Je pénétrai dans la chambre empestant le gnome et grattai les miroirs de la coiffeuse. La couche de vernis était si épaisse qu’elle se décolla presque en un seul morceau.
— Voilà. Comme ça le premier qui remet ses arpions ici restera scotché sur le tapis. Suivez-moi.

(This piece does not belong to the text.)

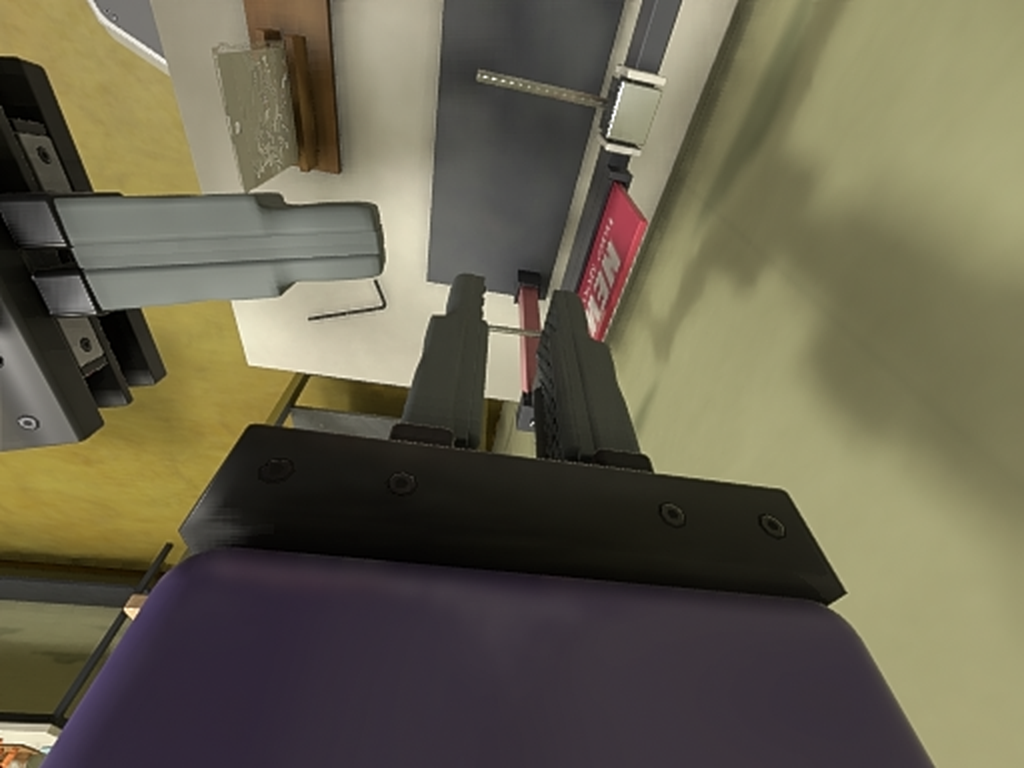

J’entraînai mon client hébété à travers la maison : à la lueur de la révélation sur l’identité de notre « revenant », cette dernière devenait évidente. Tous les miroirs de la maison avaient été recouverts de tapisseries ou de linges. Et les kobolds, espèce servile depuis des siècles, avaient comme don naturel de se fondre dans le papier peint pour ne pas offrir la vue désagréable de leur visage difforme à leurs maîtres : voilà comment ils pouvaient se promener dans la masure sans éveiller l’attention. Moi qui cherchais un esprit frappeur, je ne risquai pas de les repérer.
Équipés chacun d’un miroir à main braqué devant nous, Auguste et moi fouillâmes les pièces une à une. Nous ne tardâmes pas à dénicher les fugueurs et les entassâmes dans la baignoire du rez-de-chaussée : la glace colossale qui la surplombait fut le plus efficace des cerbères.
Fière de nous, je désignai un des kobolds affublé d’un bonnet tiré de l’univers de Zelda Nimish Cap :
— Et en plus, on a retrouvé votre dinde ! Bon, si vous me le permettez… et même si vous ne me le permettez pas puisque je vous rappelle que je ne suis pas un vampire, j’ai quelques coups d’orditel à passer rapidement… c’est bientôt l’heure des White Banshies.